Foamy alveolar macrophages were prevalent throughout the lung parenchyma in animals of either sex dosed at 50 mg/kg/day. There was no evidence of regression of the condition among recovery 50 mg/kg/day group animals following an additional fourteen days without treatment.

Foamy vacuolation of corpora luteal cells was seen in relation to treatment for females dosed at 50 mg/kg/day. Partial regression of the condition was observed for recovery 50 mg/kg/day females.
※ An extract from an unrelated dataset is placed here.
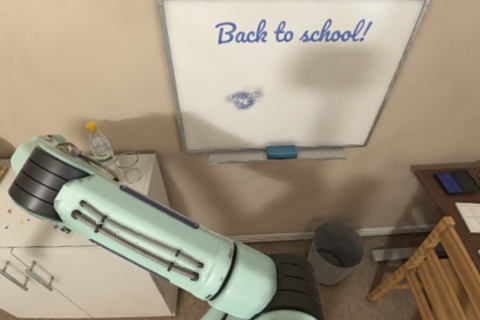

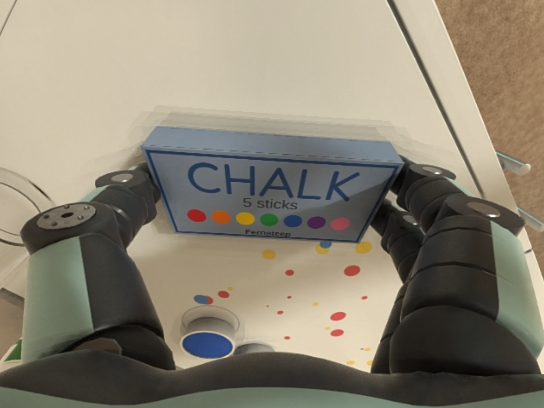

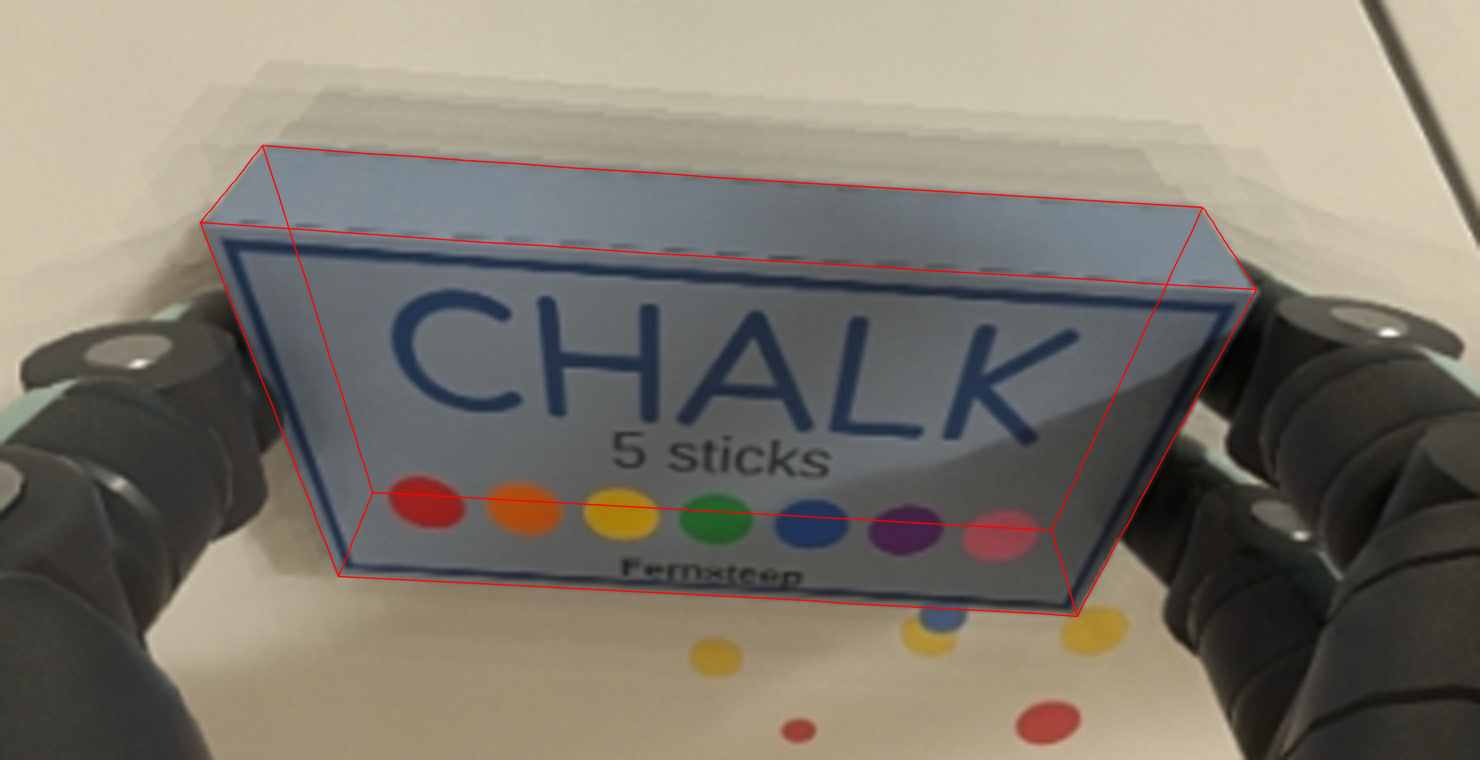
Muscle fibre degeneration and necrosis, and proliferation of sarcolernrnal nuclei were observed in relation to treatment for animals of either sex dosed at 50 mg/kg/day and to a much lesser extent for animals dosed at 15 mg/kg/day. Significant regression of both conditions was apparent for recovery 50 mg/kg/day animals following an additional fourteen days without treatment.

Conclusions

Finally it is concluded that oral administration of the test material MXDA/SM Adduct, to rats for a period of twenty-eight consecutive days at dose levels of up to 50 mg/kg/day resulted in toxicologically significant effects at 50 and 15 mg/kg/day. However, the majority of effects in 50 mg/kg/day recovery group were reversible, whereas the effects occured in 15 mg/kg/day dose group were marginal and offten equivalent to findings in the control group. No such effects were detected for animals of either sex at 5 mg/kg/day. Therefore resulting LOAEL is proposed at 50 mg/kg bw/d, and the NOAEL at 15 mg/kg bw/d.